Where would I have been in this: Fearful? Agreeable?

The scourging does not appease the crowd and they lead Jesus on the Via Dolorosa. No doubt the soldiers take the longest route so that as many people as possible might view the scene, deterring any thoughts of interference. Jesus hangs on the cross to die slowly ... from His loss of blood, pain from His wounds and the flies and gnats attracted to His sweat and blood in the semi-tropical climate. In God Still Speaks: Listen! Fr. Harold Buetow writes: “Jesus had unflinchingly borne all the lethal mixture of evil of which human beings are capable: betrayal, prejudice, denial, fickleness, misunderstanding, indifference, hardness, avarice, jealousy, ignorance and brutality.

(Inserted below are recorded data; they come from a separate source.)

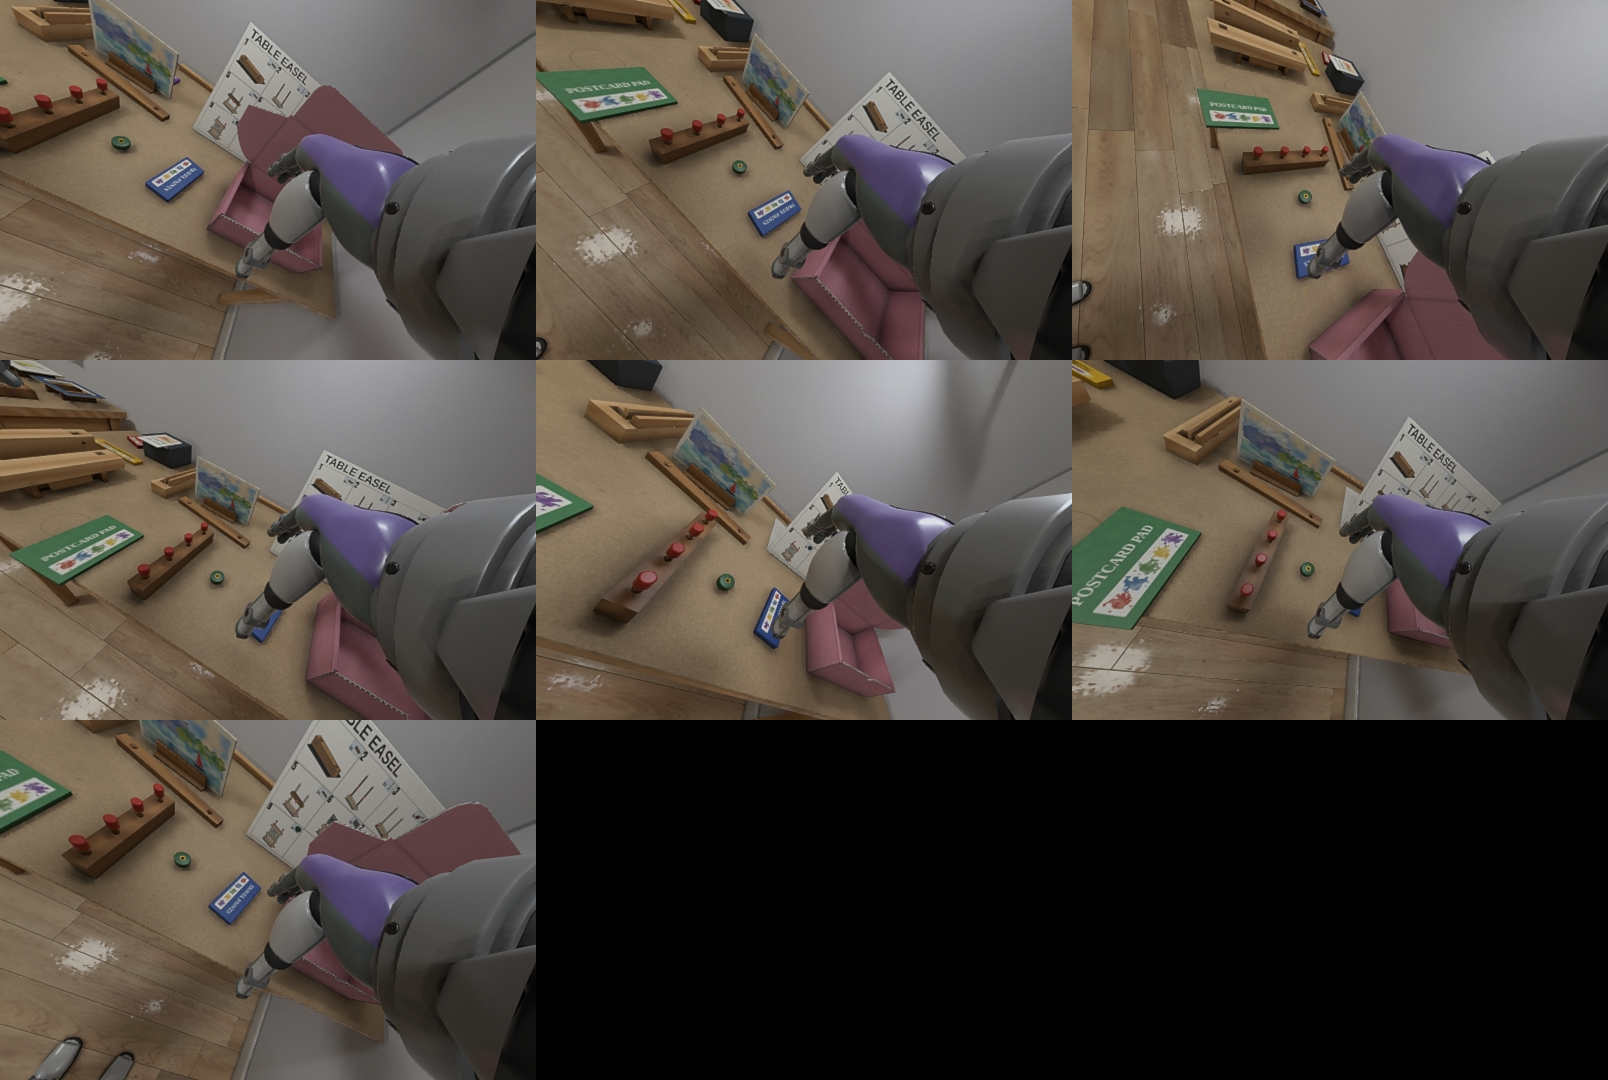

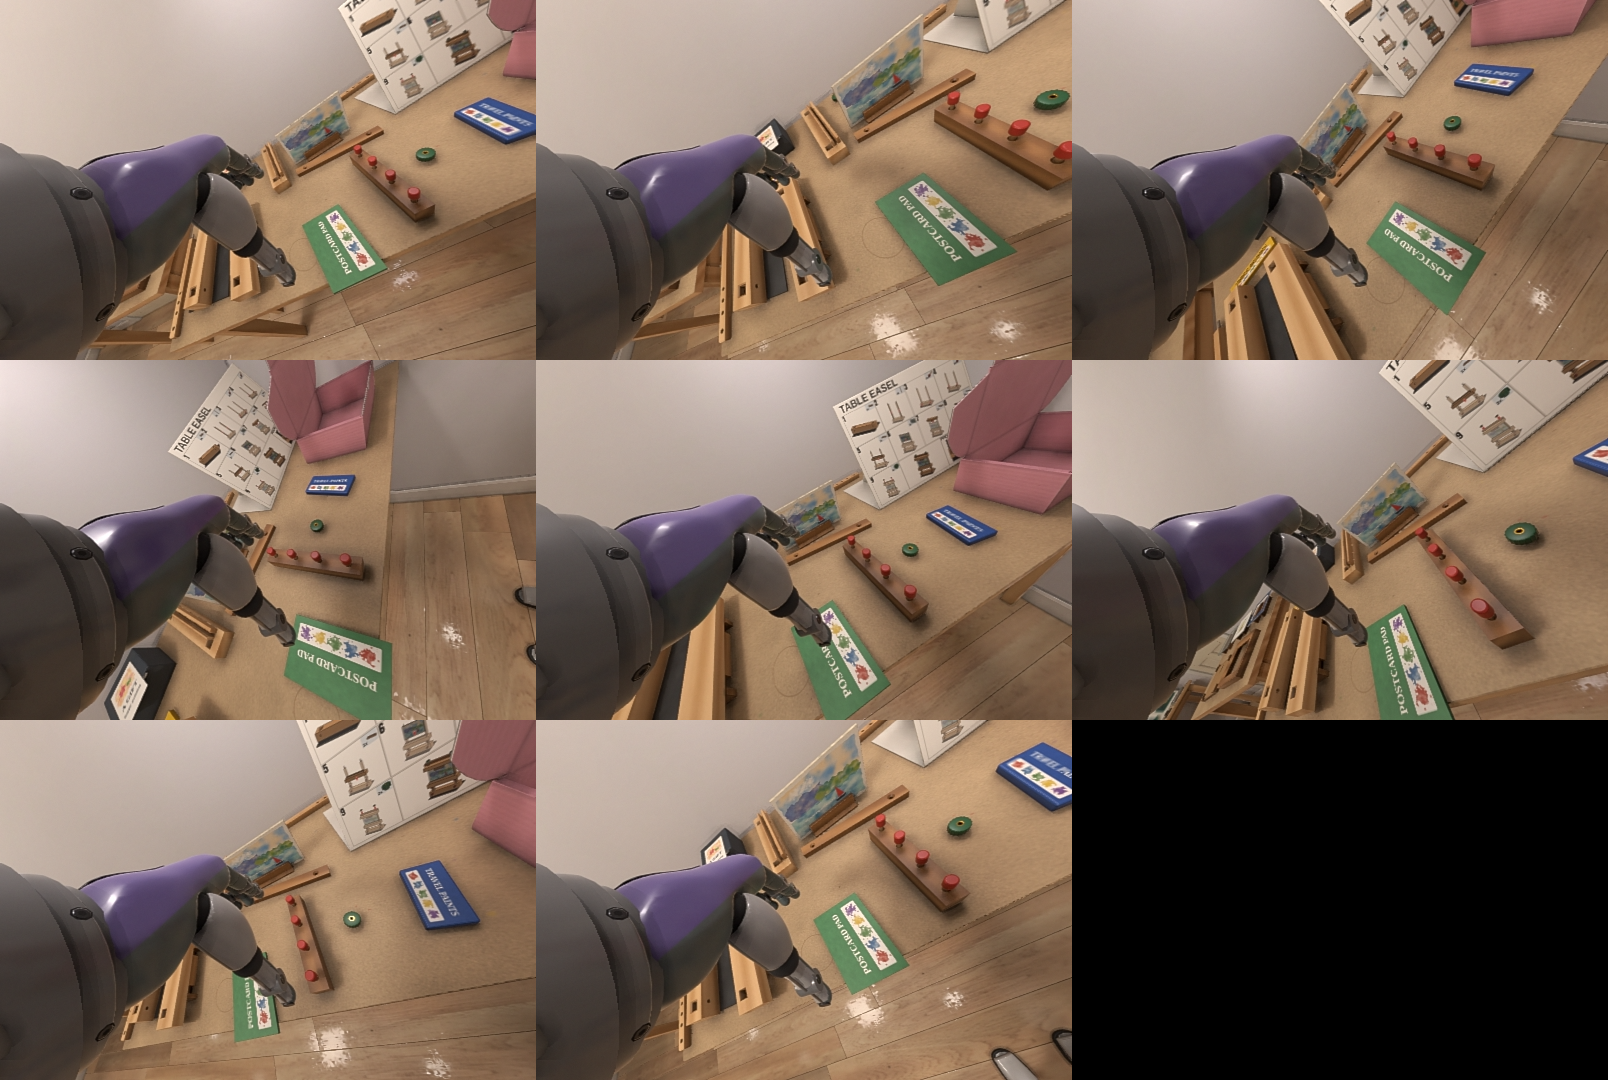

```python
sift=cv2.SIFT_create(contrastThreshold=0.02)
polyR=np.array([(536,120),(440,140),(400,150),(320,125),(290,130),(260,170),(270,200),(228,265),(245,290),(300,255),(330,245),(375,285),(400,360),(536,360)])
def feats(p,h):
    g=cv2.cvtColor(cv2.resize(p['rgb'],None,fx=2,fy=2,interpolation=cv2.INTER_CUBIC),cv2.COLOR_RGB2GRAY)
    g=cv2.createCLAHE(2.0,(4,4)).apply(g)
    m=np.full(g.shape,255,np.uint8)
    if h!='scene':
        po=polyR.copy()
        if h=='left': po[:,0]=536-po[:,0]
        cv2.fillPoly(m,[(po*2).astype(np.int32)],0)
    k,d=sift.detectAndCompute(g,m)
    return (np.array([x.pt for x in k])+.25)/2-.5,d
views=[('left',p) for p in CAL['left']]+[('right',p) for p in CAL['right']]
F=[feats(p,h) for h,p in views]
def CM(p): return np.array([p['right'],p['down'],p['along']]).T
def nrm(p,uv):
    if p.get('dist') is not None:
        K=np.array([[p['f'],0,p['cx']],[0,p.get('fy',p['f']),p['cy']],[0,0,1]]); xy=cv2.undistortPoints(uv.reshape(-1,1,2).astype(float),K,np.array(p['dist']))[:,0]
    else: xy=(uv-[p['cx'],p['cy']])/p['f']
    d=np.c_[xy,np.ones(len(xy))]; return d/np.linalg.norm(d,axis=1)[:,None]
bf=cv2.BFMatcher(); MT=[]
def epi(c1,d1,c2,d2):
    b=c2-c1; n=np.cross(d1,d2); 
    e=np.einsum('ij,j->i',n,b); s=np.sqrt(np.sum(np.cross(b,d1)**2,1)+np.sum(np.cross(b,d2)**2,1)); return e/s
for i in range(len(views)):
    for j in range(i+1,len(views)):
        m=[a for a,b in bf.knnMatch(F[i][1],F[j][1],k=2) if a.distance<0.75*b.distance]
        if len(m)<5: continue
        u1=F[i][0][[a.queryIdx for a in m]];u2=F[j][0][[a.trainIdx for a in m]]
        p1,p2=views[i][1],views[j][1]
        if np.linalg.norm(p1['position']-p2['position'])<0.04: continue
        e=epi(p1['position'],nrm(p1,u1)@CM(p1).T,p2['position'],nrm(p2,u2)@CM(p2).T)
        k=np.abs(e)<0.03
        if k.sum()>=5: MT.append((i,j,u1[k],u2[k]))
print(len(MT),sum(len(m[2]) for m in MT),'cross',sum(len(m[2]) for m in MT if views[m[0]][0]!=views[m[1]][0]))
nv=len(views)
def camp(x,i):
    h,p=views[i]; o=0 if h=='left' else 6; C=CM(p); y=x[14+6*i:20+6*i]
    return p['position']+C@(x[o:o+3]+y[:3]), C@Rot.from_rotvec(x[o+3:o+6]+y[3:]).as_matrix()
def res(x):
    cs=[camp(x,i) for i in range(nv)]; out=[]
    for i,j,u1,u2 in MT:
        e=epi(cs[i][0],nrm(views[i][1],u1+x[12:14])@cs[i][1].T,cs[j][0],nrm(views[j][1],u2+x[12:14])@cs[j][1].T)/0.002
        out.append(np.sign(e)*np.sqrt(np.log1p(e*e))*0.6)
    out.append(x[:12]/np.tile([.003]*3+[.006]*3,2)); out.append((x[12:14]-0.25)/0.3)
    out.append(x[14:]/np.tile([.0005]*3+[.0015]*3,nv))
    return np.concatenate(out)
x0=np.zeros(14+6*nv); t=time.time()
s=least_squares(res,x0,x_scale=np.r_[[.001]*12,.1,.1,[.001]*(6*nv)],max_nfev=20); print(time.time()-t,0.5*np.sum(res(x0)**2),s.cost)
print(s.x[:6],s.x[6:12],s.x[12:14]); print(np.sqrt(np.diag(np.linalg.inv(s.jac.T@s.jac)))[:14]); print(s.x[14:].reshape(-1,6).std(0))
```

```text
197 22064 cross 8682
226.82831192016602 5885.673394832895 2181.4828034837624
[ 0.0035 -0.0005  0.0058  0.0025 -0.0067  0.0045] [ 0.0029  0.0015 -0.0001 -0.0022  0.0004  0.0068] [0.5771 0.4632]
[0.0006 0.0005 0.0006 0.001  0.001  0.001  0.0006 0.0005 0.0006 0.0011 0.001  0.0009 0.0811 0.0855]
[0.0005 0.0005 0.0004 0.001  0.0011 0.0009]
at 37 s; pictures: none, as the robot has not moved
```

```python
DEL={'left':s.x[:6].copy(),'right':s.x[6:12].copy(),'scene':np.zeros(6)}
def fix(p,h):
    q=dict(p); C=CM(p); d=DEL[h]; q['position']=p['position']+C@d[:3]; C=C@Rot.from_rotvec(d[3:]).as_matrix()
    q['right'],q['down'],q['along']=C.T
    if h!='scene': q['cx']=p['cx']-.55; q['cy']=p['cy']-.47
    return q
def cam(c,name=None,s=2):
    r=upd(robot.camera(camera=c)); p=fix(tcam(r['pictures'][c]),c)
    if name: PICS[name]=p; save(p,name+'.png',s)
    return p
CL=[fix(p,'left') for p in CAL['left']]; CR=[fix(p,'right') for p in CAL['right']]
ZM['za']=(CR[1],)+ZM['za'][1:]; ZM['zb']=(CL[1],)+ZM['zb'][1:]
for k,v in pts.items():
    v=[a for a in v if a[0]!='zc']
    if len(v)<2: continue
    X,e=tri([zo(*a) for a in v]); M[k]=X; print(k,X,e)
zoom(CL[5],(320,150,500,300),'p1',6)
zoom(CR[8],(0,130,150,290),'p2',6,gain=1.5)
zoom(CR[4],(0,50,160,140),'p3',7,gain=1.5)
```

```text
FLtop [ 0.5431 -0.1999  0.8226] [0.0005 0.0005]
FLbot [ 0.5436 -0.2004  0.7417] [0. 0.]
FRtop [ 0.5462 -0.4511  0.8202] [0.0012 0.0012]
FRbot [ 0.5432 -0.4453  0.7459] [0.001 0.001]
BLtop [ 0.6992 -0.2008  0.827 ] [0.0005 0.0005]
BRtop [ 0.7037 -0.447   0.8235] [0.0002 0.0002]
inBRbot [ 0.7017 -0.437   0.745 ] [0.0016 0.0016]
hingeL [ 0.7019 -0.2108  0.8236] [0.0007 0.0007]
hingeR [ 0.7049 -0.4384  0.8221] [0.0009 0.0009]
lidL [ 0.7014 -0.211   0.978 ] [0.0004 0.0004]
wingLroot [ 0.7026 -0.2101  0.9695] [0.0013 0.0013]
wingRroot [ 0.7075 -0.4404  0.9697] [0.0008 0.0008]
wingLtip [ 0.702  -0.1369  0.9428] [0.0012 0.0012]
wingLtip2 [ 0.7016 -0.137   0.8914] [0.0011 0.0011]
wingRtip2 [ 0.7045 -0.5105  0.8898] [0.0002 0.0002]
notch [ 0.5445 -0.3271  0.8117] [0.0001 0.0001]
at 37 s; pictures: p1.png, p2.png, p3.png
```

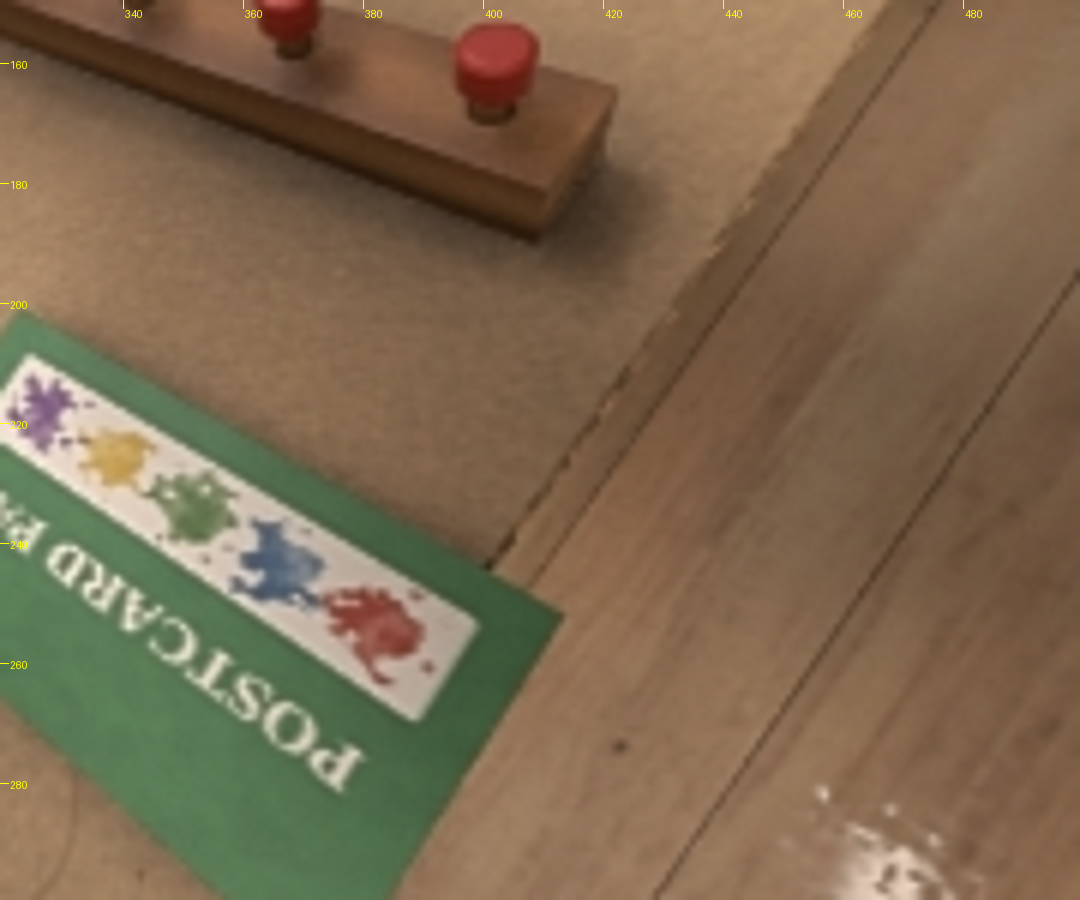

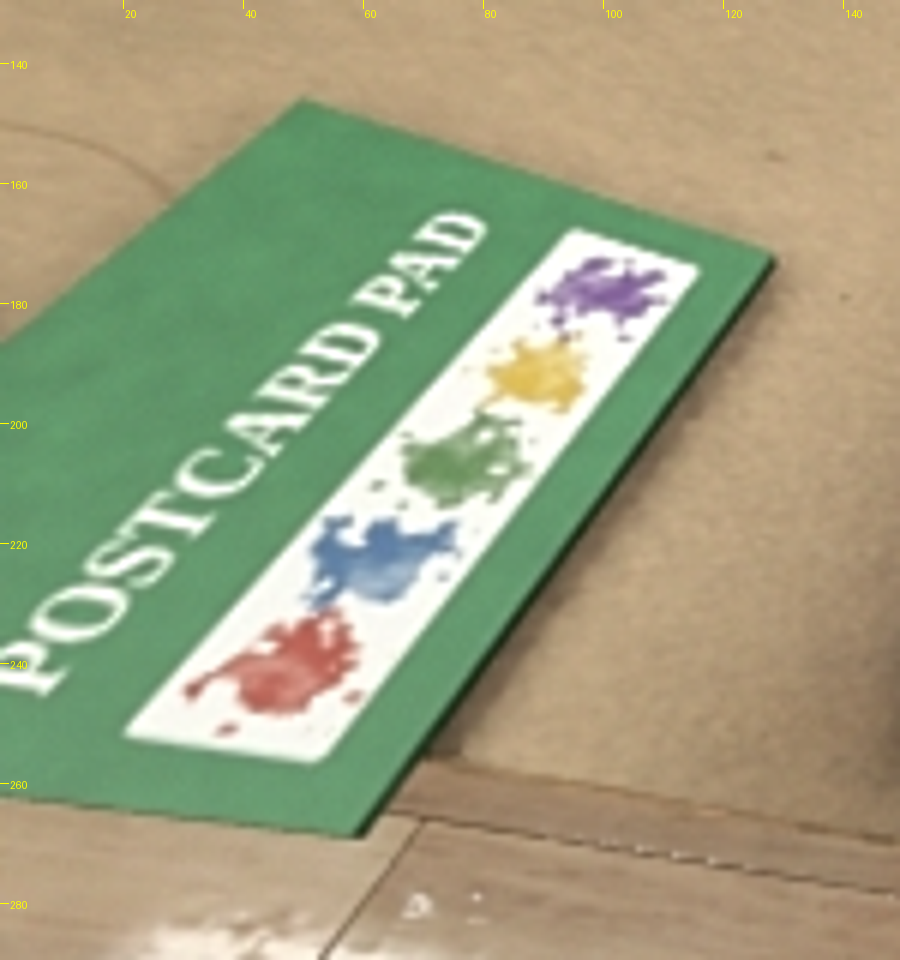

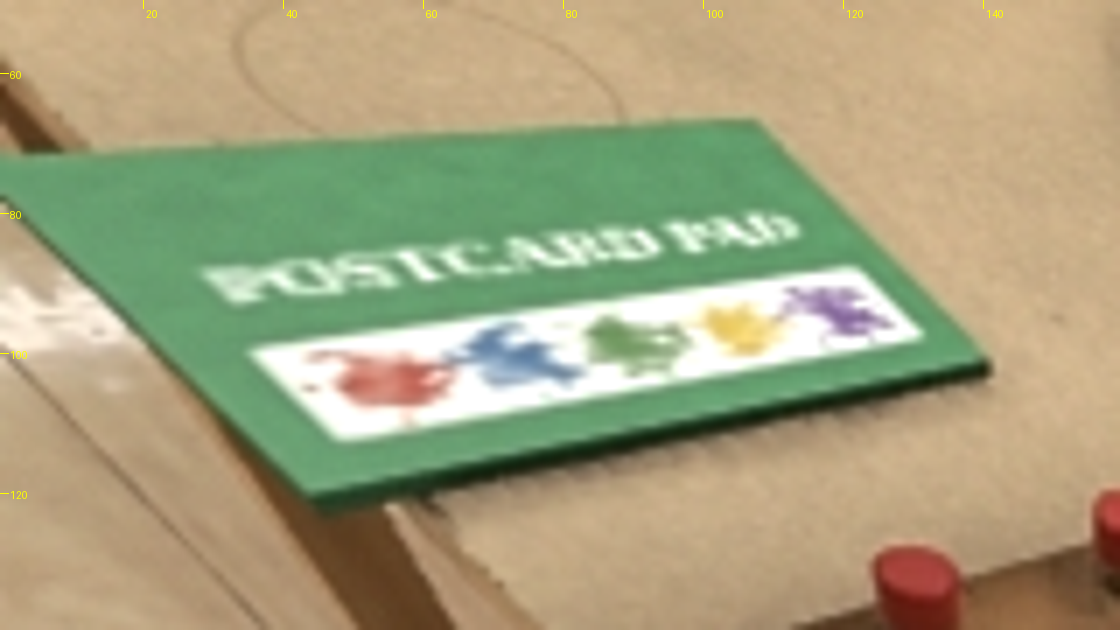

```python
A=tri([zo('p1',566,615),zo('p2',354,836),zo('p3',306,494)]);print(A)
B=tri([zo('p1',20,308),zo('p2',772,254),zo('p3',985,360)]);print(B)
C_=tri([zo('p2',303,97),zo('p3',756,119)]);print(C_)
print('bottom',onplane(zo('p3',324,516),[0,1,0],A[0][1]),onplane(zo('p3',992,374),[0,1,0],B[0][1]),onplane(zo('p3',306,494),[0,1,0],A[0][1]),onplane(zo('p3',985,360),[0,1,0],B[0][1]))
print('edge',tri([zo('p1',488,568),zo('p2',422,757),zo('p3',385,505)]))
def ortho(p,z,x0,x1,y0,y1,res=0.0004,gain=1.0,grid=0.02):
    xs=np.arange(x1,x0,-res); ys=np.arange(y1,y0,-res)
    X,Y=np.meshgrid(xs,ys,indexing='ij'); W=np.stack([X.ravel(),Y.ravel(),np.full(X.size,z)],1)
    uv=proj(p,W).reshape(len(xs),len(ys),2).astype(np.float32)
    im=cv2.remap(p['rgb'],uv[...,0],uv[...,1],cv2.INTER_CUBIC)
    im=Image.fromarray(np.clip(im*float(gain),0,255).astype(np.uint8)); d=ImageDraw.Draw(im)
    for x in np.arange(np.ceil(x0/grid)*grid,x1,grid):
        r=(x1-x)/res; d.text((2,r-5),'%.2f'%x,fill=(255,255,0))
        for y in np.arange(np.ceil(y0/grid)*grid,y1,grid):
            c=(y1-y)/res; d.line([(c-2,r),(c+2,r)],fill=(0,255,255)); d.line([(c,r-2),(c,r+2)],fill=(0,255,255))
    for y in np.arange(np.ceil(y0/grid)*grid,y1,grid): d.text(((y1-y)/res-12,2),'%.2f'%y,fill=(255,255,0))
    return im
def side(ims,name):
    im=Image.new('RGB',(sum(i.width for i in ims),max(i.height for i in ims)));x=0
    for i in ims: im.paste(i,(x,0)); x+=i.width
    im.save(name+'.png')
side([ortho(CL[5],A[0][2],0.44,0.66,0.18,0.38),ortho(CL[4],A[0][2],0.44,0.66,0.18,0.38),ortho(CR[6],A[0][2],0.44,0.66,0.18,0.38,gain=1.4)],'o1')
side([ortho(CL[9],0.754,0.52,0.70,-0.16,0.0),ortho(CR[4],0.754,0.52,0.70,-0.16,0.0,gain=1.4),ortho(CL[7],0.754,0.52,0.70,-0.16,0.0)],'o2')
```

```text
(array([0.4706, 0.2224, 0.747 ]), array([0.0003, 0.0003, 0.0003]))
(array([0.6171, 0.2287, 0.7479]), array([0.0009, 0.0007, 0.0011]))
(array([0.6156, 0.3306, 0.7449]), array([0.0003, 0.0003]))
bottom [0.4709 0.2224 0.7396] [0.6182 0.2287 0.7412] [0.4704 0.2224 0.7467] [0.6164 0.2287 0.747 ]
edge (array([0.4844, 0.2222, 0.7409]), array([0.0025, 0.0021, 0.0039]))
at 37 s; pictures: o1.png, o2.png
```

He had fully experienced sadness, loneliness, abandonment, and physical pain. In this low point He met His heavenly Father. He had endured suffering for God’s sake; He was now liberated from it and was able to thank God for it. When it was Jesus’ time to surrender His spirit to His Father, He died, the world’s most celebrated case of capital punishment.”

He died for me and you. He died because we really had to understand how much God loves us all the time. He didn’t suffer to take away my suffering or yours. He died to redeem me and you. He died to show us love and how to live love. The famous Catholic French poet Paul Claudel wrote: “Jesus did not come to explain away suffering or to remove it. He came to fill it with His presence.” That is how much He loves me and you.

So I reflect on:
  • Is death an ending or a beginning? Why does death seem so frightening?
  • For a heart of innocence, what could be so breathtaking about the death of Jesus?
  • I take time to read Matthew 26:24-27:66 as if I had never heard it before. What resonates with me?
  • Where did Jesus get the strength to get through each day? Where do I?
Sacred Space 2020 states:

“People expected the Messiah to be a hero figure — one whom Elijah would miraculously deliver at the last minute. Indeed, if Jesus had been delivered from the cross, no doubt the religious leaders who put Him there would have proclaimed Him the Messiah. But Jesus is not a savior who delivers Himself from the reality humanity must face. His life demonstrated the holy nature — made in God’s image — of the human race. And Jesus of Nazareth would make redemptive even the act of dying.

“Watch the scene here:  the death of the good man. Allow yourself to be touched by it; let Jesus die for you and for all. Then look at the one guarding the cross — the one who says that this Man was God’s Son. In prayers express your belief and faith in this truth.”